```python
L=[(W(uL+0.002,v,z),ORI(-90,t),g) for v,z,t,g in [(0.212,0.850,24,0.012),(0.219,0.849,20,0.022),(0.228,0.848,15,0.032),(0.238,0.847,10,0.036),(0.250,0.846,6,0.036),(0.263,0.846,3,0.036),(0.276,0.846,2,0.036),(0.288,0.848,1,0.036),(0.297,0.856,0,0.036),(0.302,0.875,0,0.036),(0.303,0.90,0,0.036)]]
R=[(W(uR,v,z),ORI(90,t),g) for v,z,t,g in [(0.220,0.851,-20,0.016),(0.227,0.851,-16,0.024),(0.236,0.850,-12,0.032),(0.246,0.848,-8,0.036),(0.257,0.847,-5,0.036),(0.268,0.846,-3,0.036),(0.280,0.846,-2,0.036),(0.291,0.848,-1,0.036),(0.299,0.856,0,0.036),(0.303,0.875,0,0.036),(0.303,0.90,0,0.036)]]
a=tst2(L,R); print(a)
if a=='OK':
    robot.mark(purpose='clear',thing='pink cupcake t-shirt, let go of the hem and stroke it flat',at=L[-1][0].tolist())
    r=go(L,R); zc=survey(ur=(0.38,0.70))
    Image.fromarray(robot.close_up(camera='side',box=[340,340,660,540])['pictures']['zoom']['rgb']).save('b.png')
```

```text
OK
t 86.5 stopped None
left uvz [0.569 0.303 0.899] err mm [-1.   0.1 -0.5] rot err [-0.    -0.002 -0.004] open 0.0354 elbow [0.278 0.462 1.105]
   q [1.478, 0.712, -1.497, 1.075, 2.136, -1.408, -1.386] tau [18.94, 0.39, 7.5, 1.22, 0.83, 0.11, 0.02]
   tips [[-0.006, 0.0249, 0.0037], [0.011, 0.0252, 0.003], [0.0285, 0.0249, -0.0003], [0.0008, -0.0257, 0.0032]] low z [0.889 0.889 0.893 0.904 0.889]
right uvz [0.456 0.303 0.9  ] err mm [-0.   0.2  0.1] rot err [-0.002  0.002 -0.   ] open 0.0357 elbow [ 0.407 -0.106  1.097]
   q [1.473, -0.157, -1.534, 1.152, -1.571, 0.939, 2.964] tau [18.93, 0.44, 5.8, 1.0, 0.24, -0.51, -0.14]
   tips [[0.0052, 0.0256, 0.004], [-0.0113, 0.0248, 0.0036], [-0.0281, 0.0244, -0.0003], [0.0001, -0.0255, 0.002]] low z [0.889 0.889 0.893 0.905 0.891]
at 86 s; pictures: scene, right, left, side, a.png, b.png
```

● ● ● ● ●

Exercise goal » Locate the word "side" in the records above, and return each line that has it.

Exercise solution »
    Image.fromarray(robot.close_up(camera='side',box=[340,340,660,540])['pictures']['zoom']['rgb']).save('b.png')
at 86 s; pictures: scene, right, left, side, a.png, b.png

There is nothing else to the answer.